Lanceolate · 08/08/2013 22:51

I very rarely drink. If I have to be around my ILs I find alcohol takes the edge off.

ravenAK · 08/08/2013 22:53

Dh's stepmum is like this.

We have a tried & tested system. We don't take her a bottle, having discovered that she donates them to the church fete. Instead we take her lovely paintings/models produced by the dc during school term, & conveniently, sent home by the bagful at the end of each term, just before we visit step-MIL. She loves them & displays them proudly.

We do buy a bottle on the way to see her. I drink it in the car as dh drives us all home.

SauvignonBlanche · 09/08/2013 11:56

I didn't make out it was a gift as such BeeGees. if I buy wine as a gift I'd put it in a bottle bag, or tie a bow on it. I handed it over still in the Sainsbury's carrier bag.
If I go round for dinner anywhere I'd turn up with a bottle of something as a contribution, I rarely go anywhere empty-handed.
I'd be happy to have a night off in different circumstances but I doubt you've met my ILs, or you'd understand my need for Wine!
I'll have a bottle of red in my overnight bag next time.

OP posts:
BeesGoBuzzzzzz · 09/08/2013 15:02

I haven't met your inlaws, but every one has family... Like I say, this argument has been rumbling for decades with my lot. I don't really drink so I guess don't understand how it feels. I just put out something of everything and let the fights begin.

DidoTheDodo · 09/08/2013 15:07

Offering wine to teetotallers is like offering fags to non smokers. They just wouldn't get WHY.
And surely nobody NEEDS wine to get through an awkward social situation. Might make it easier, but that's all!

afromom · 09/08/2013 15:18

I must admit I very rarely drink and never at home, only the odd cider at a party.

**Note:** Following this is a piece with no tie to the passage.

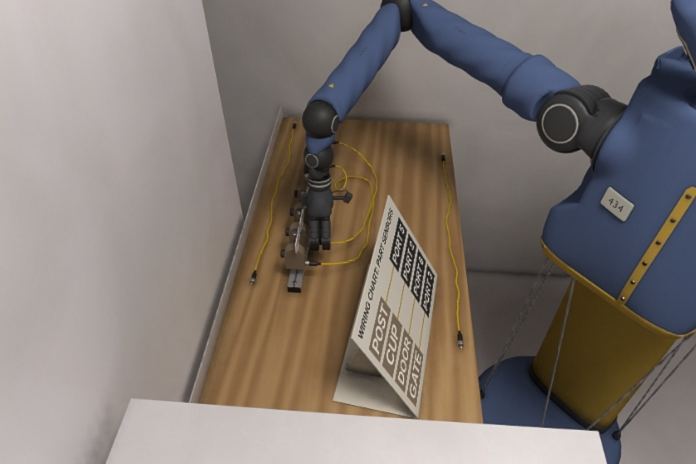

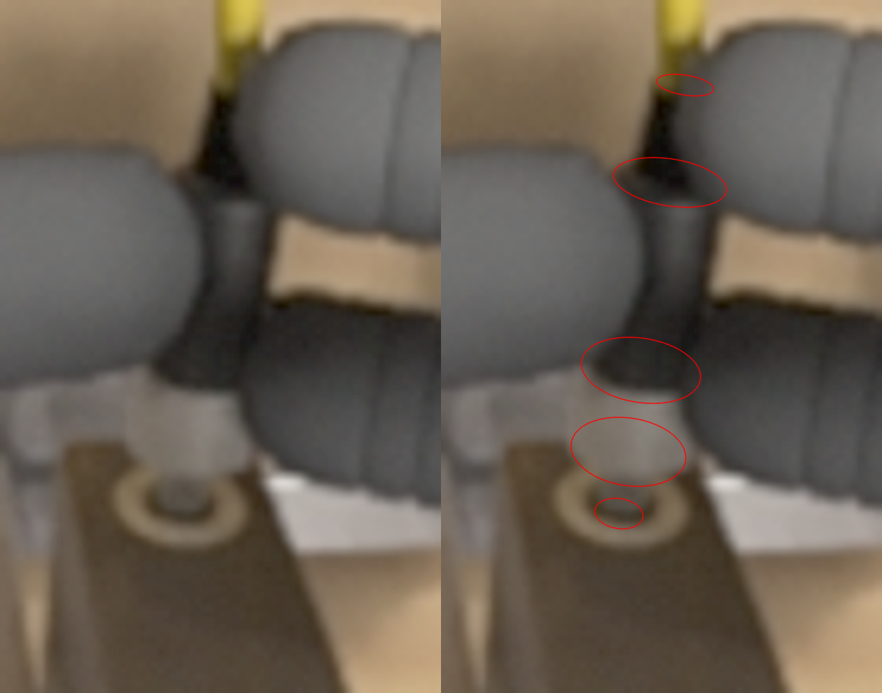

I wouldn't think to offer the wine that was handed over, however if someone asked could I have a glass of wine when offered a drink I would give them one with no problem. It could just be that they didn't think to offer. Next time I would just ask for a glass of wine when offered a drink.

SauvignonBlanche · 09/08/2013 17:13

They're not teetotallers Dido, I did say that they do drink earlier in the thread.
Part of the many reasons why the visit is hard work afromom is that you are not offered anything, if they did, your advice would work nicely.
As DH noted the following morning, when we went out to the shop together to get breakfast, they don't really 'do' hospitality. I guess I find it hard as I'm the opposite.

OP posts:
EndoplasmicReticulum · 09/08/2013 17:21

I'm now imagining the Puritan aunt and uncle who visit Blackadder.